Robert Henne of Woodbridge, VA, asks:

What was the reason for not using synthetic oil and a by-pass filter? With the benefits of more storage by not having all the extra new oil and not carrying the old oil around I would think that it would have been an easy decision. Any information would be greatly appreciated.

Dan Streech responds:

You have asked a very good question that seems to come up often these days.

Most of us who operate machinery are aware of today's synthetic oils. To date, no Nordhavn has been delivered with synthetic oil in the engines. The most recent consideration of the use of synthetic oil was by Ed Ulyate, the owner of N6217 who uses Mobil 1 (synthetic oil) in his race car. Upon investigation, Ed decided to use traditional fossil based oil in his Lugger engines and Northern Lights generator.

The most important characteristic of synthetic oil is that it provides a reduction in friction, heat and therefore wear on engine parts. Dick Gee, the chief engineer at Alaska Diesel (Lugger) feels that the benefits may be in the 10%-20% range. That reduction in wear however is a bit of a red herring because it is very seldom that we ever see the basic moving parts (that are protected by the oiling system) of a good quality marine diesel used on a pleasure craft "wear out". Most of these engines seem to go on forever or end their lives for reasons other than "wearing out".

The long life characteristics of synthetic oil can only be enjoyed if the oil is tested on a regular basis so that its condition can be verified. While the by-pass filters can remove soot from the oil, they will not reduce the acid build-up or stabilize the inevitable reduction of the TBN levels. Most of the major engine manufactures (including Alaska Diesel) allow the use of synthetic oils, but still require that the oil be changed at the same recommended intervals as conventional oils to stay with the warranty requirements.

On a cruising boat (and especially on "Nordhavn", the ATW boat), it is not convenient to get the oil tested on a timely basis and synthetic oil is not as readily available as conventional oil. Conventional oil and synthetic oil should not be mixed, so one must make a choice in the beginning.

For reasons of convenience and practicality and because there was no real benefit, we choose to use conventional oil and a standard filter system. Also, one of the purposes of the ATW project is to test and demonstrate a "standard" boat, and the Lugger engine in "Nordhavn" is absolutely standard.

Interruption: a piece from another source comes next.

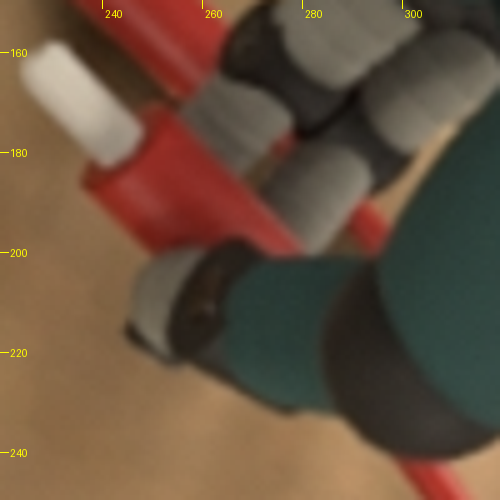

Interestingly, as I write this on the afternoon of December 26, Jim Leishman (here at PAE) and Dave Harlow (on board the ATW boat) are in the process of solving a potentially serious problem that has come up. The standard Lugger oil filter is remote mounted and plumbed with two high pressure hoses (supply and return). One of the hoses has developed a leak and we don't have a spare hose on board. We have consulted with Alaska Diesel and asked for permission to use the one remaining good hose to bypass the filter and return the oil to the engine unfiltered. ADE is highly opposed to this and has recommended that we simply keep adding oil to replace that lost and divert to the nearest port. We are diverting "Nordhavn" to Truk and ADE is sending out replacement hoses today by Fed Ex. Fortunately, we have many gallons of new oil on board as well as several gallons of used oil. If we had been using synthetic oil with little spare oil on board, we would be very frustrated right now.